Worse, the war revealed just how reliant Israel is on American support. Bibi has learned the hard way not to go ‘all in’ at the Trump Casino. From munitions to political cover, from diplomatic pressure to strategic restraint, Washington held the final say throughout. Trump’s support was steadfast but also conditional. He backed Israel until he did not. The moment it served US interests to halt the war, Trump declared a ceasefire. Israel obeyed.
This dynamic, where Israel does the fighting and the US calls the tune, raises profound questions. Can Israel afford to act independently on existential matters if it must always seek American permission? What happens if the next White House incumbent is less supportive or more inclined toward accommodation with Iran?
Conclusion
The 12-Day War delivered a powerful blow to Iran’s capabilities and changed the regional equation, at least for now. Israel achieved many of its operational and tactical objectives and inflicted lasting damage on its adversary. Iran survived, adapted, and is already reframing the narrative as a victory. Perhaps the most consequential outcome is this: Donald Trump emerged as the central actor in Middle East geopolitics once more, before stepping back.

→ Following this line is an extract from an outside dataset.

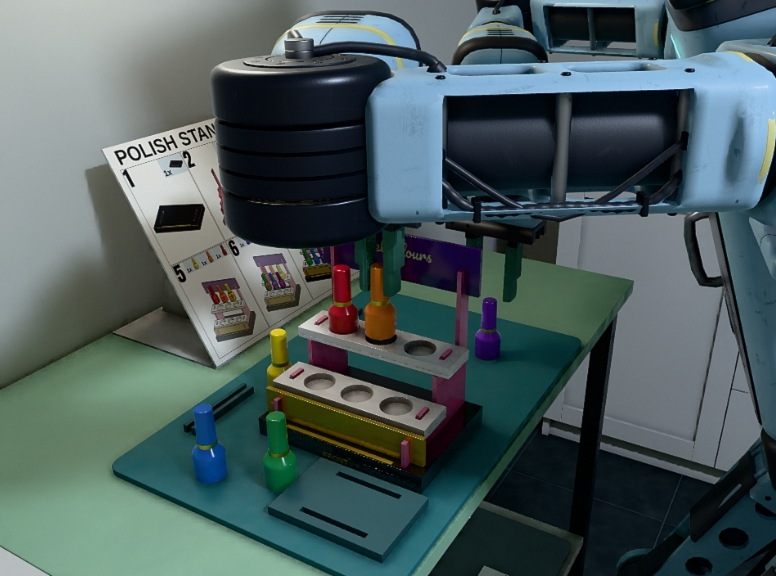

His ability to influence the course of war without entrapment, to declare peace unilaterally without negotiation, and to gain political advantage without bloodshed is as unprecedented as it is strategic. Ultimately, this was Israel’s war, Iran’s wound, but Trump’s victory.
The question now is what comes next. Will Iran rebuild its program and seek vengeance through proxies or a nuclear dash? Will Israel resume its shadow war or escalate again if the threat reemerges? Will the United States remain the indispensable broker, or merely continue to position itself as the only adult in the room?
What is certain is this: the conflict did not end, it merely paused. The war is over, for now, but the root cause of the conflict remains.
I can't disagree with any of this. This is but a pause, because this war can only end one of two ways: Either Israel ceases to exist (which, if the Mullahs do finally develop a nuke, they will do their best to make happen), or the Mullahs are deposed. That's it. This isn't the Cold War, and I don't think that enough people realize that.
Israël will likely double down on covert operations.
Israel will also increase their effort to become much more independent of US military suppliers. That path was already clear since Oct 7.
As you suggested, there may be Israeli strikes on Iranian targets from time to time.
But it may take at least several months before Israel has processed all new intelligence and a new strategy is developed.